Кот висел, уцепившись левой передней и левой задней лапами, на вертикальной деревянной палке для телеантенны. Обе правые лапы он, увидев Восьмипядова, с испуга оттопырил вбок, так что было впечатление, что кот-флаг приветственно машет. В секунды, в которые кот смог удержаться в таком положении, писатель успел заметить, что у животного нет одного глаза.
Белый флаг коротко мякнул и взвился по антенне на балкон верхнего этажа.
Писатель побежал на кухню к холодильнику. Сердце его больно и радостно билось. Он прижал к груди связку сосисок, кусок сыра, банку сметаны и увесистую говяжью кость, с которой тёк на пол суп, и, спеша, понес их к балкону.
 
-- Кись-кись-кись! Тощенький какой!! Сразу видно -- бездомный! Сиротка!! Я тебя спасу!!! – писатель с отвагой отворил балконную дверь и вышел в мир.
Мир за стеклом обрушился на Восьмипядова шумом дальнего шоссе и пением прежде не замечаемых им птиц в кустах сирени. Запахи цветов, выхлопных газов и нагретого асфальта поразили нос гения. Не успел он справиться с новыми жизненными впечатлениями, как с верхнего балкона свесился конец белого грязного хвоста. За ним появилась морда с одним глазом, вглядывающимся в сосиски. Кот осторожно спрыгнул на перила писательского балкона и открыл рот.
Восьмипядов метнул кость.
Кость перелётом попала коту по башке, он взвыл и грохнулся вниз. На земле одноглазый отряхнулся и потрусил к подъезду. Восьмипядов глядел, переживая. Дверь подъезда отворилась, и из неё выглянула старушка - - соседка Восьмипядова по коммунальной квартире.

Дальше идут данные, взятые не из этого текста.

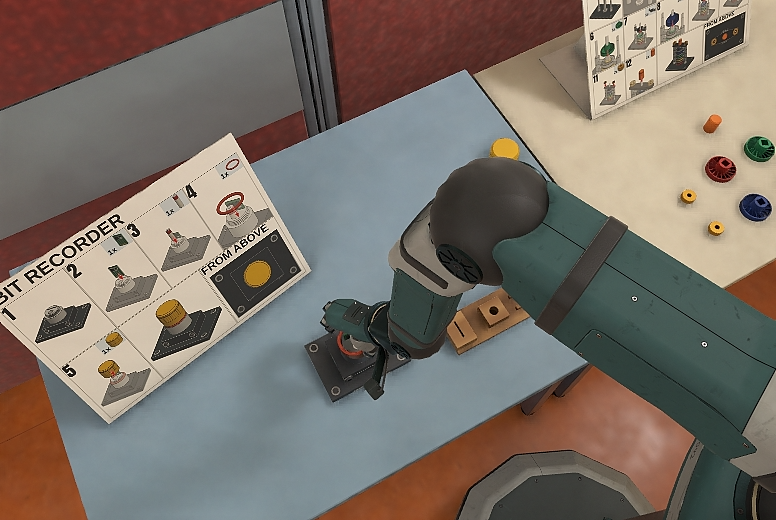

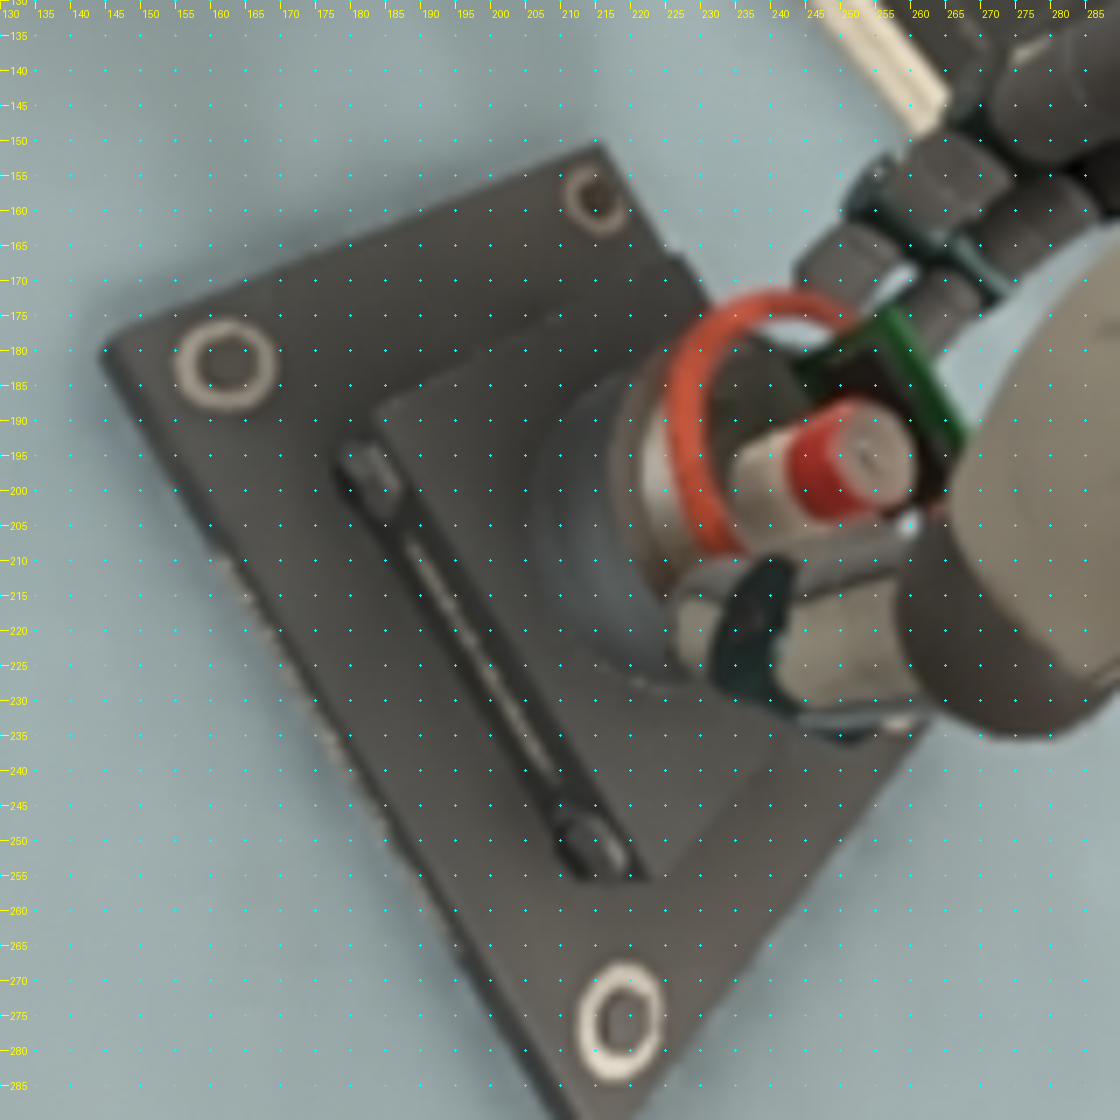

-- Васенька!! Вот ты где! - - обратилась старушка к коту, взяла его на ручки и занесла в подъезд. Через пару минут в квартире Восьмипядова отворилась и закрылась дверь.
Писатель прошел на кухню, где одноглазый кот уже пил сливки из миски, и поздоровался со старушкой-соседкой. Гений тщательно вытер пол от супа и положил сметану, сыр и сосиски обратно в холодильник. Потом вернулся к себе в комнату, немного подумал и опустил на стекло балконной двери жалюзи.